The clinical and radiographic results of closed wedge proximal metatarsal osteotomy for the treatment of hallux valgus
Serkan Erkan, Hüseyin S. Yercan, Güvenir Okcu
Celal Bayar Üniversitesi Tıp Fakültesi Ortopedi ve Travmatoloji Anabilim Dalı, Manisa
Keywords: Hallux valgus/surgery; metatarsal bones/surgery; osteotomy/methods.
Objectives: We evaluated the clinical and radiographic results of closed wedge proximal metatarsal osteotomy (PMO) for the treatment of hallux valgus.

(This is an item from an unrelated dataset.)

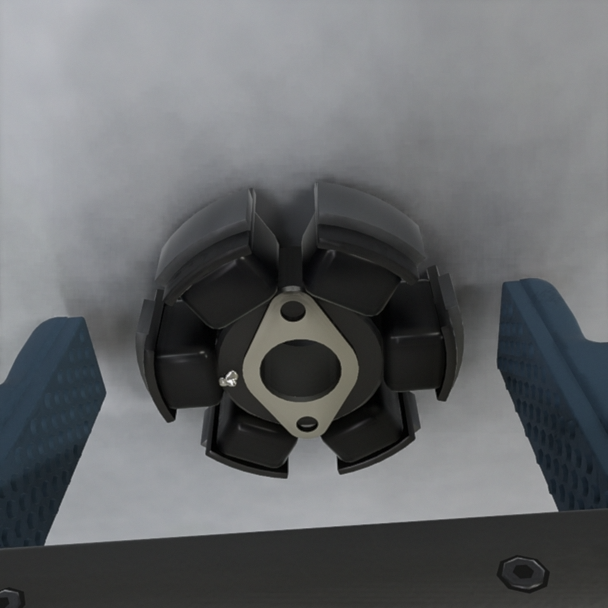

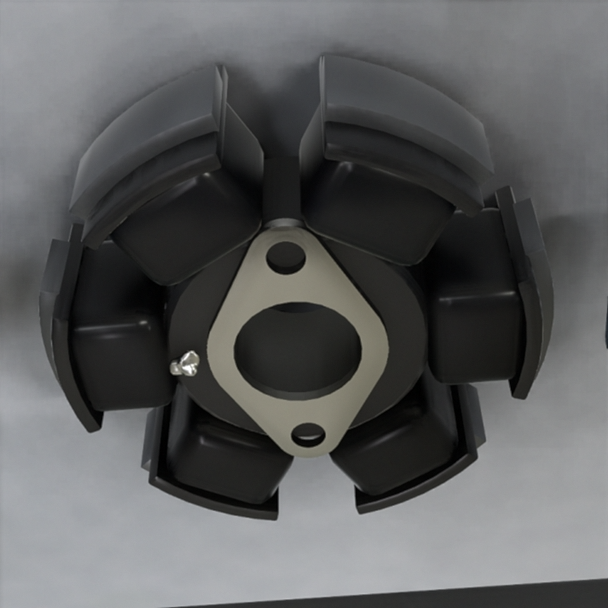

Patients and methods: Fourteen patients (12 females, 2 males; mean age 42 years; range 18 to 62 years) underwent closed wedge PMO for hallux valgus in 16 feet. Bilateral cases were treated with a three-month interval. For fixation, Kirschner wires were used in 12 feet, and mini cortical screws in four feet. Radiographic measurements included hallux valgus angle, intermetatarsal angle, distal metatarsal articular angle, congruency angle, and the length of the first metatarsal bone on anteroposterior radiographs, and the angle between first metatarsal bone and diaphysis of the first proximal phalanx on lateral radiographs. Clinical results were evaluated using the AOFAS scoring system. The mean follow-up was 36 months (range 7 to 80 months).

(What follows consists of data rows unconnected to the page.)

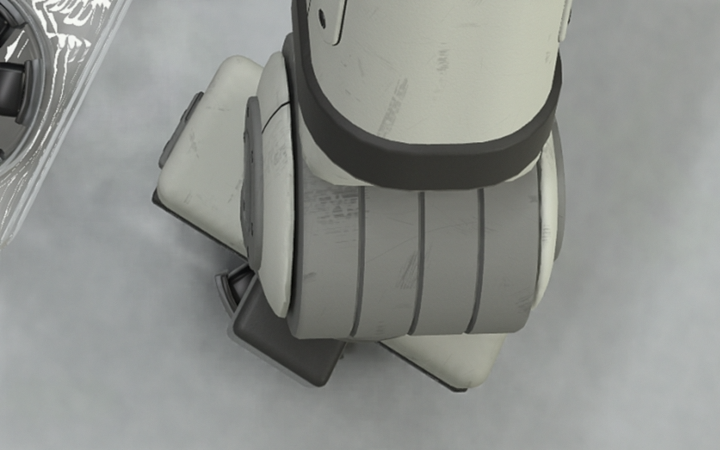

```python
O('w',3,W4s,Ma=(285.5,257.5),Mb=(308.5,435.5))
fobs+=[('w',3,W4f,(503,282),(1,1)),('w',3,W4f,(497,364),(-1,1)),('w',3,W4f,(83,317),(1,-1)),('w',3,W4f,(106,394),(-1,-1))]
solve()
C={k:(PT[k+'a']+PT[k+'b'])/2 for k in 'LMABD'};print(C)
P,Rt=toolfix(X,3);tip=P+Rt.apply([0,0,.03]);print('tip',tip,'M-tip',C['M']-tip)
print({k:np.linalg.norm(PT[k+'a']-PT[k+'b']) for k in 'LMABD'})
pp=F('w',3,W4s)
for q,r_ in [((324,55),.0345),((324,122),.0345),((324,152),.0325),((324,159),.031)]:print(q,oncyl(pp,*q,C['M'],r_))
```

Results: Union was obtained in a mean of seven weeks. The following decreases were seen postoperatively: hallux valgus angle by 22°, intermetatarsal angle by 7°, distal metatarsal articular angle by 7°, congruency angle by 11°, the length of the first metatarsal bone by 6 mm, and the angle between first metatarsal bone and diaphysis of the first proximal phalanx by 6°. The mean AOFAS score increased by 46 points. Postoperative changes in the congruency angle and the length of the first metatarsal bone were significant (p<0.05). Increase in the AOFAS score was significant in patients in whom the length of the first metatarsal bone decreased by less than 3 mm (9 feet) and in those in whom the congruency angle was smaller than 8° (9 feet) (p<0.05).
Conclusion: Preoperative planning is of particular importance for hallux valgus surgery. It should be considered that closed wedge PMO may result in undesirable shortness particularly in advanced cases.